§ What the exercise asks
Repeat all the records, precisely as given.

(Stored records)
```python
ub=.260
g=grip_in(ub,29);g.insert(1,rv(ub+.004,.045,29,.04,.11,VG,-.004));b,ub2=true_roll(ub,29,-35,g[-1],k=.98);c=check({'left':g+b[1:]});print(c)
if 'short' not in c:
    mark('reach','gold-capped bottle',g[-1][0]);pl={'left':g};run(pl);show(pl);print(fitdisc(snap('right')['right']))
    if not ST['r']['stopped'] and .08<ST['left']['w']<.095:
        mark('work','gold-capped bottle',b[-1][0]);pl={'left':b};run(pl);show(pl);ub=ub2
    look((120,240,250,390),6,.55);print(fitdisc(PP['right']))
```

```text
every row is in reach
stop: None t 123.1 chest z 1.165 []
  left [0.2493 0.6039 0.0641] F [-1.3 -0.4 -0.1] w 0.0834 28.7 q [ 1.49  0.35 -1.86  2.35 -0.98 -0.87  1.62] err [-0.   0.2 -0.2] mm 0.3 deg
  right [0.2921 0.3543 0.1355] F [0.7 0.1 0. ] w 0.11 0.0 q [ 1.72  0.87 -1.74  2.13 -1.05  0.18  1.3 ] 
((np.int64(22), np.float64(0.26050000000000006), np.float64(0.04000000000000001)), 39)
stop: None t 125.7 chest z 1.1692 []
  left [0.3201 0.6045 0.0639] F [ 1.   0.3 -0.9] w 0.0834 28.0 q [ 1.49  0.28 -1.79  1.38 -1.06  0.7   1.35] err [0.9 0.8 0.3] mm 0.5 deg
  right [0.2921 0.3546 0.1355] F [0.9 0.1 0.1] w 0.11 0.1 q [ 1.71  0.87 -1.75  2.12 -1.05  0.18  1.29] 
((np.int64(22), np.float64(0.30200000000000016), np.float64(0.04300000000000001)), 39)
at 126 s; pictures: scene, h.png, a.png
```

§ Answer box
```python
ub=.260
g=grip_in(ub,29);g.insert(1,rv(ub+.004,.045,29,.04,.11,VG,-.004));b,ub2=true_roll(ub,29,-35,g[-1],k=.98);c=check({'left':g+b[1:]});print(c)
if 'short' not in c:
    mark('reach','gold-capped bottle',g[-1][0]);pl={'left':g};run(pl);show(pl);print(fitdisc(snap('right')['right']))
    if not ST['r']['stopped'] and .08<ST['left']['w']<.095:
        mark('work','gold-capped bottle',b[-1][0]);pl={'left':b};run(pl);show(pl);ub=ub2
    look((120,240,250,390),6,.55);print(fitdisc(PP['right']))
```

```text
every row is in reach
stop: None t 123.1 chest z 1.165 []
  left [0.2493 0.6039 0.0641] F [-1.3 -0.4 -0.1] w 0.0834 28.7 q [ 1.49  0.35 -1.86  2.35 -0.98 -0.87  1.62] err [-0.   0.2 -0.2] mm 0.3 deg
  right [0.2921 0.3543 0.1355] F [0.7 0.1 0. ] w 0.11 0.0 q [ 1.72  0.87 -1.74  2.13 -1.05  0.18  1.3 ] 
((np.int64(22), np.float64(0.26050000000000006), np.float64(0.04000000000000001)), 39)
stop: None t 125.7 chest z 1.1692 []
  left [0.3201 0.6045 0.0639] F [ 1.   0.3 -0.9] w 0.0834 28.0 q [ 1.49  0.28 -1.79  1.38 -1.06  0.7   1.35] err [0.9 0.8 0.3] mm 0.5 deg
  right [0.2921 0.3546 0.1355] F [0.9 0.1 0.1] w 0.11 0.1 q [ 1.71  0.87 -1.75  2.12 -1.05  0.18  1.29] 
((np.int64(22), np.float64(0.30200000000000016), np.float64(0.04300000000000001)), 39)
at 126 s; pictures: scene, h.png, a.png
```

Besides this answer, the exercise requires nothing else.